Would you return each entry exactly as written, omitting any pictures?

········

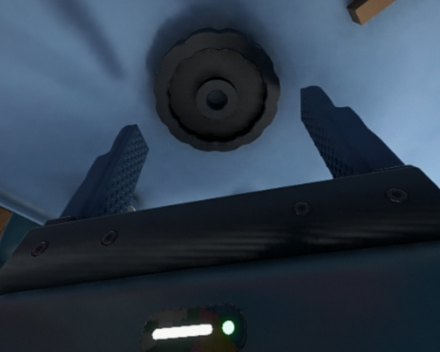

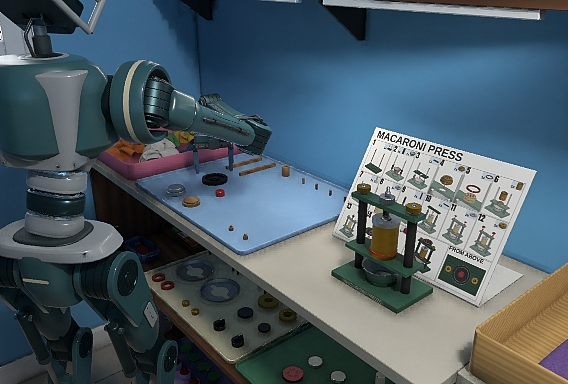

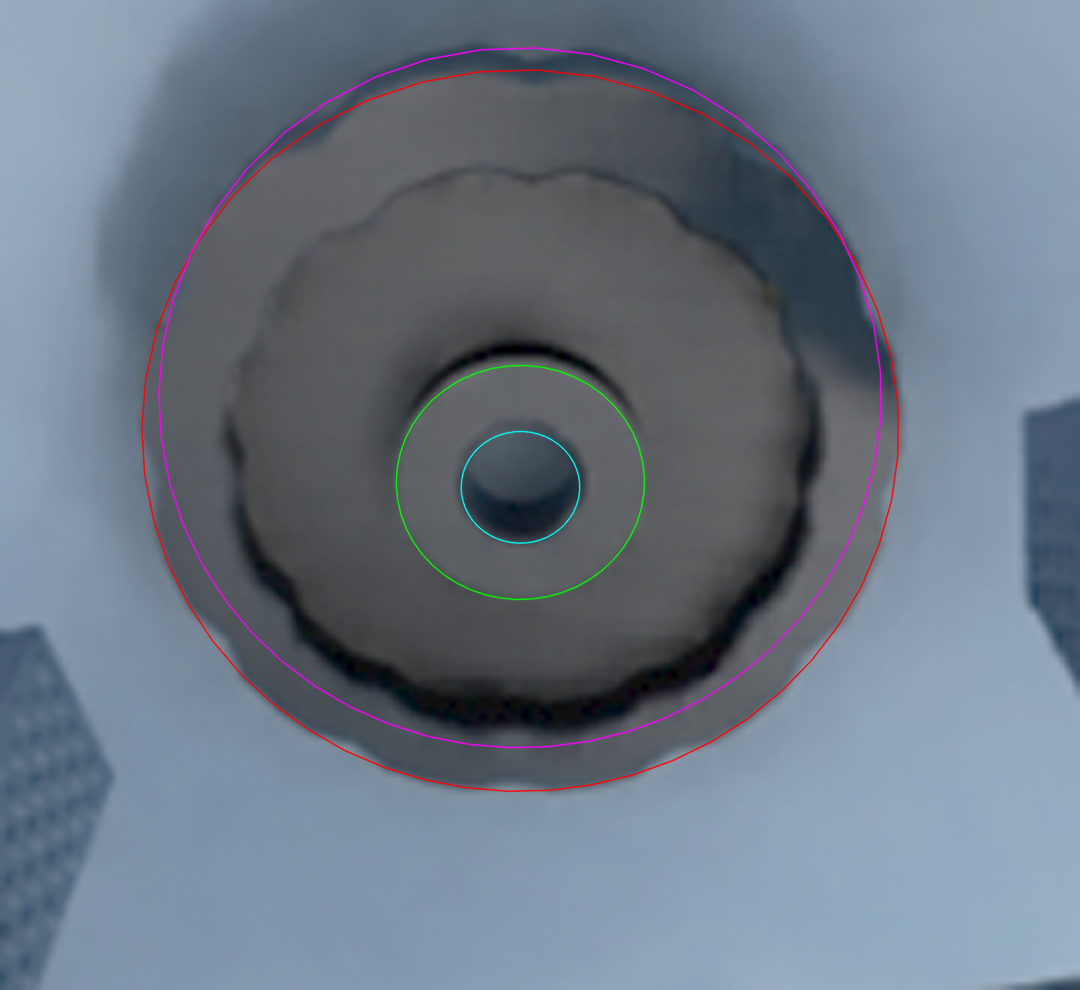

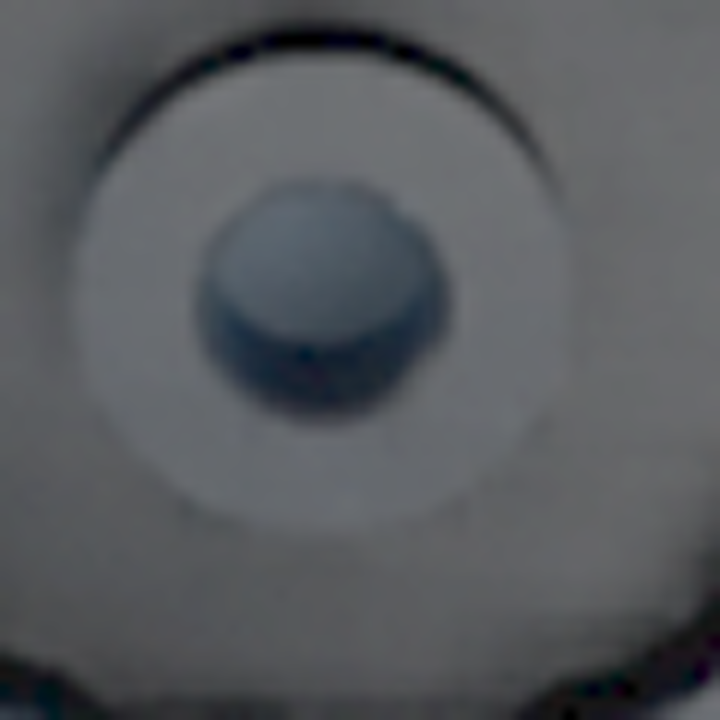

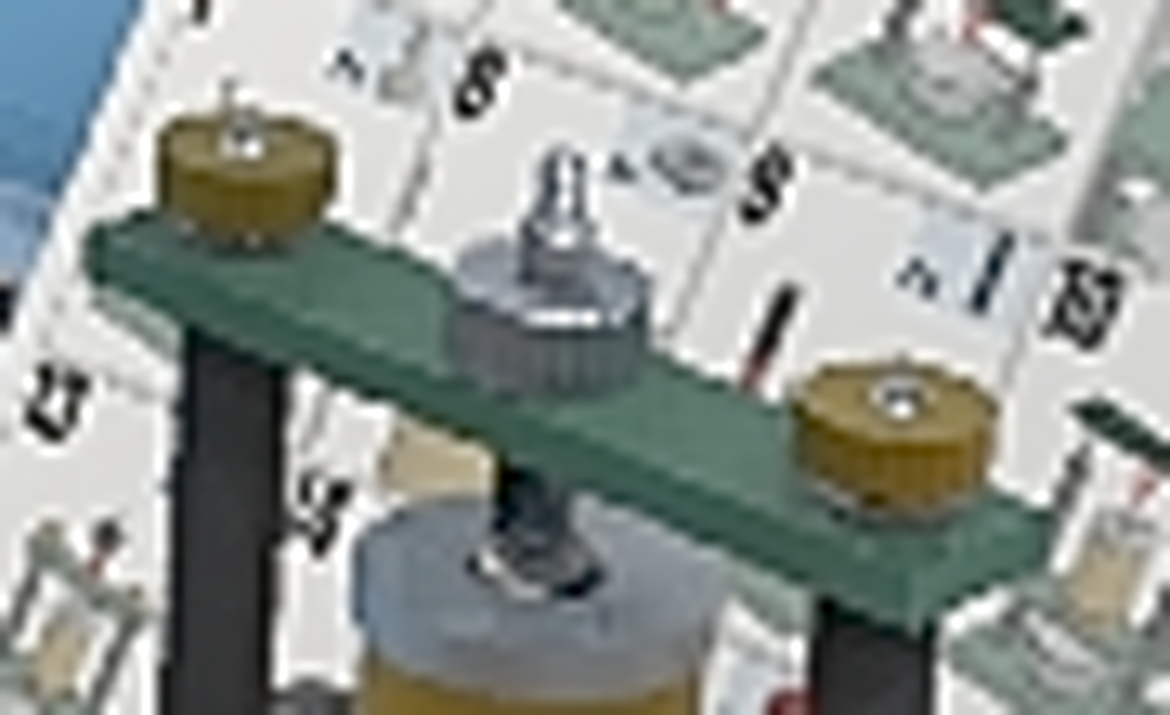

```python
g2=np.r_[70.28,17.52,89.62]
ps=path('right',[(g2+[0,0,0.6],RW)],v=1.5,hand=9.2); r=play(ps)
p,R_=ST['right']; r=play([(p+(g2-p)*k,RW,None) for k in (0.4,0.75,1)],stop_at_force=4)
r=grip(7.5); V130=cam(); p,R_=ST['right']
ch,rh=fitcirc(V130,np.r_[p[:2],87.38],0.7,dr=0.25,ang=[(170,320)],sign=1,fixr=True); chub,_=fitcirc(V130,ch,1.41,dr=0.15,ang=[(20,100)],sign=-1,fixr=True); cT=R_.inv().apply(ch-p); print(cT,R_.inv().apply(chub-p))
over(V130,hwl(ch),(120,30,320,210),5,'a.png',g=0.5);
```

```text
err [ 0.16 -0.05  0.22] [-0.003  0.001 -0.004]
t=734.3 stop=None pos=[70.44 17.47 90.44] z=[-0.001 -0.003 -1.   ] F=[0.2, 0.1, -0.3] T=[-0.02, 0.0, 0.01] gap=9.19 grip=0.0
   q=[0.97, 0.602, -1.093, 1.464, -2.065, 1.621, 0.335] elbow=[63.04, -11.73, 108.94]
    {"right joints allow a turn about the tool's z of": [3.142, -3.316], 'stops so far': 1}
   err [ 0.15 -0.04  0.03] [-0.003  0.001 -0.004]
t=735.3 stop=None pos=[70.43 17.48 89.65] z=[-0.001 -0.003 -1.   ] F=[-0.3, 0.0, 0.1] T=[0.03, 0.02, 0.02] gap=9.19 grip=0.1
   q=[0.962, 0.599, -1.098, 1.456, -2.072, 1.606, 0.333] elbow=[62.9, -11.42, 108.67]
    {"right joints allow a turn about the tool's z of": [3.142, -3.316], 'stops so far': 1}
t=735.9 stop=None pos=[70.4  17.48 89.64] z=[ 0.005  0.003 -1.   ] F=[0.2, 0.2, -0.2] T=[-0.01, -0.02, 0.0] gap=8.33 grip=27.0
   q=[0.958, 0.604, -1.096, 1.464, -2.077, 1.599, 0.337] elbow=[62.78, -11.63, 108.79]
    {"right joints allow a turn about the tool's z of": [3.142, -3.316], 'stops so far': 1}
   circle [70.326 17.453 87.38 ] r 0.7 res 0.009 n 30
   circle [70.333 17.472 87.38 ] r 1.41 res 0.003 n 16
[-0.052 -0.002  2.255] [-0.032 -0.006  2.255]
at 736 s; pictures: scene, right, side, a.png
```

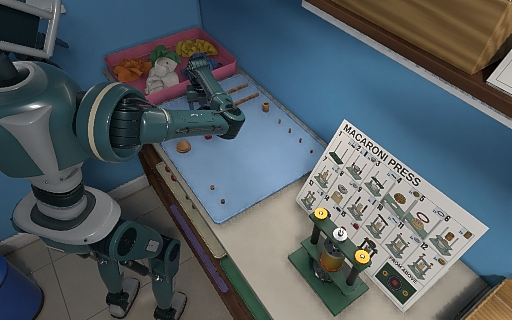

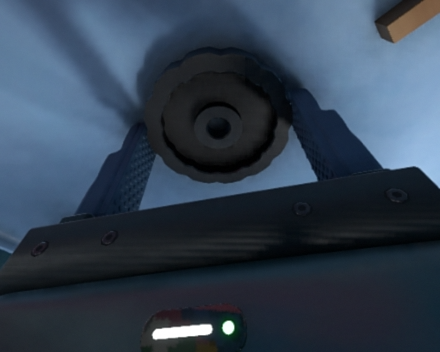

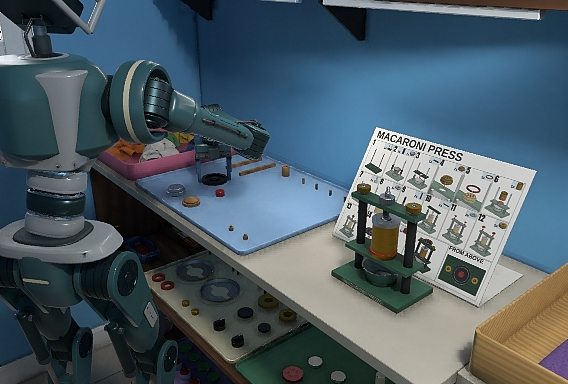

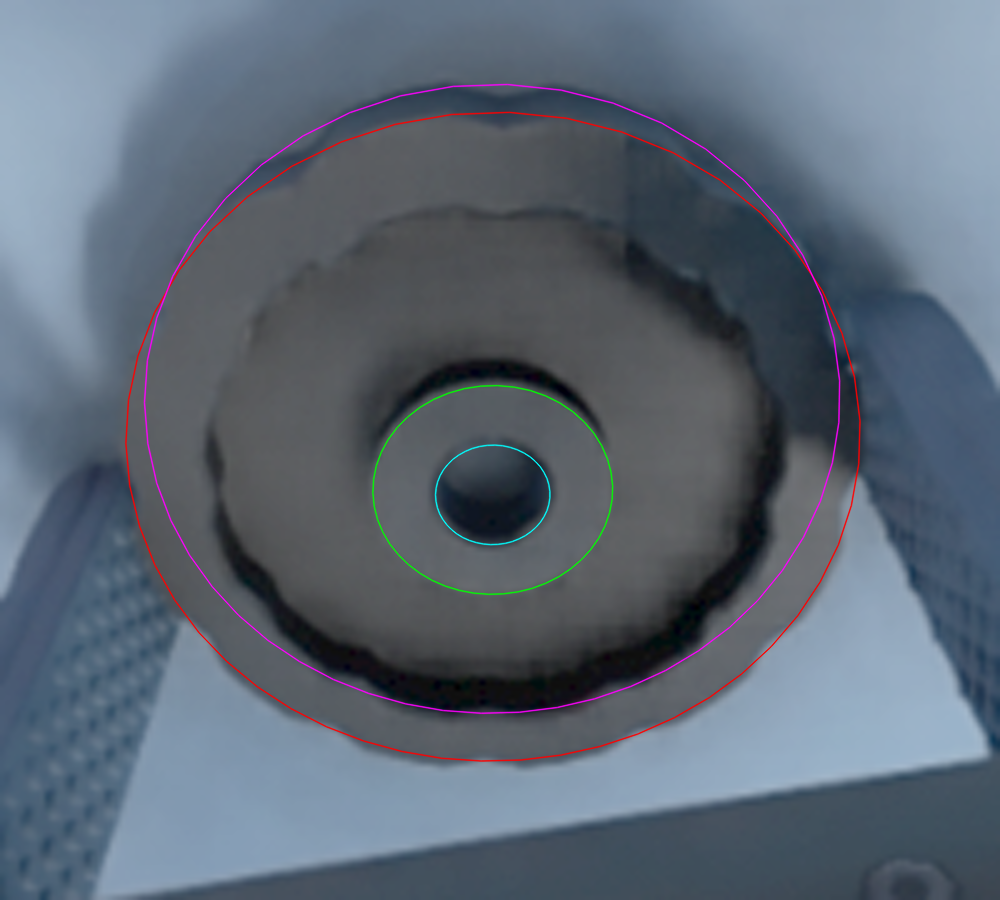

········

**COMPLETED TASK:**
```python
g2=np.r_[70.28,17.52,89.62]
ps=path('right',[(g2+[0,0,0.6],RW)],v=1.5,hand=9.2); r=play(ps)
p,R_=ST['right']; r=play([(p+(g2-p)*k,RW,None) for k in (0.4,0.75,1)],stop_at_force=4)
r=grip(7.5); V130=cam(); p,R_=ST['right']
ch,rh=fitcirc(V130,np.r_[p[:2],87.38],0.7,dr=0.25,ang=[(170,320)],sign=1,fixr=True); chub,_=fitcirc(V130,ch,1.41,dr=0.15,ang=[(20,100)],sign=-1,fixr=True); cT=R_.inv().apply(ch-p); print(cT,R_.inv().apply(chub-p))
over(V130,hwl(ch),(120,30,320,210),5,'a.png',g=0.5);
```

```text
err [ 0.16 -0.05  0.22] [-0.003  0.001 -0.004]
t=734.3 stop=None pos=[70.44 17.47 90.44] z=[-0.001 -0.003 -1.   ] F=[0.2, 0.1, -0.3] T=[-0.02, 0.0, 0.01] gap=9.19 grip=0.0
   q=[0.97, 0.602, -1.093, 1.464, -2.065, 1.621, 0.335] elbow=[63.04, -11.73, 108.94]
    {"right joints allow a turn about the tool's z of": [3.142, -3.316], 'stops so far': 1}
   err [ 0.15 -0.04  0.03] [-0.003  0.001 -0.004]
t=735.3 stop=None pos=[70.43 17.48 89.65] z=[-0.001 -0.003 -1.   ] F=[-0.3, 0.0, 0.1] T=[0.03, 0.02, 0.02] gap=9.19 grip=0.1
   q=[0.962, 0.599, -1.098, 1.456, -2.072, 1.606, 0.333] elbow=[62.9, -11.42, 108.67]
    {"right joints allow a turn about the tool's z of": [3.142, -3.316], 'stops so far': 1}
t=735.9 stop=None pos=[70.4  17.48 89.64] z=[ 0.005  0.003 -1.   ] F=[0.2, 0.2, -0.2] T=[-0.01, -0.02, 0.0] gap=8.33 grip=27.0
   q=[0.958, 0.604, -1.096, 1.464, -2.077, 1.599, 0.337] elbow=[62.78, -11.63, 108.79]
    {"right joints allow a turn about the tool's z of": [3.142, -3.316], 'stops so far': 1}
   circle [70.326 17.453 87.38 ] r 0.7 res 0.009 n 30
   circle [70.333 17.472 87.38 ] r 1.41 res 0.003 n 16
[-0.052 -0.002  2.255] [-0.032 -0.006  2.255]
at 736 s; pictures: scene, right, side, a.png
```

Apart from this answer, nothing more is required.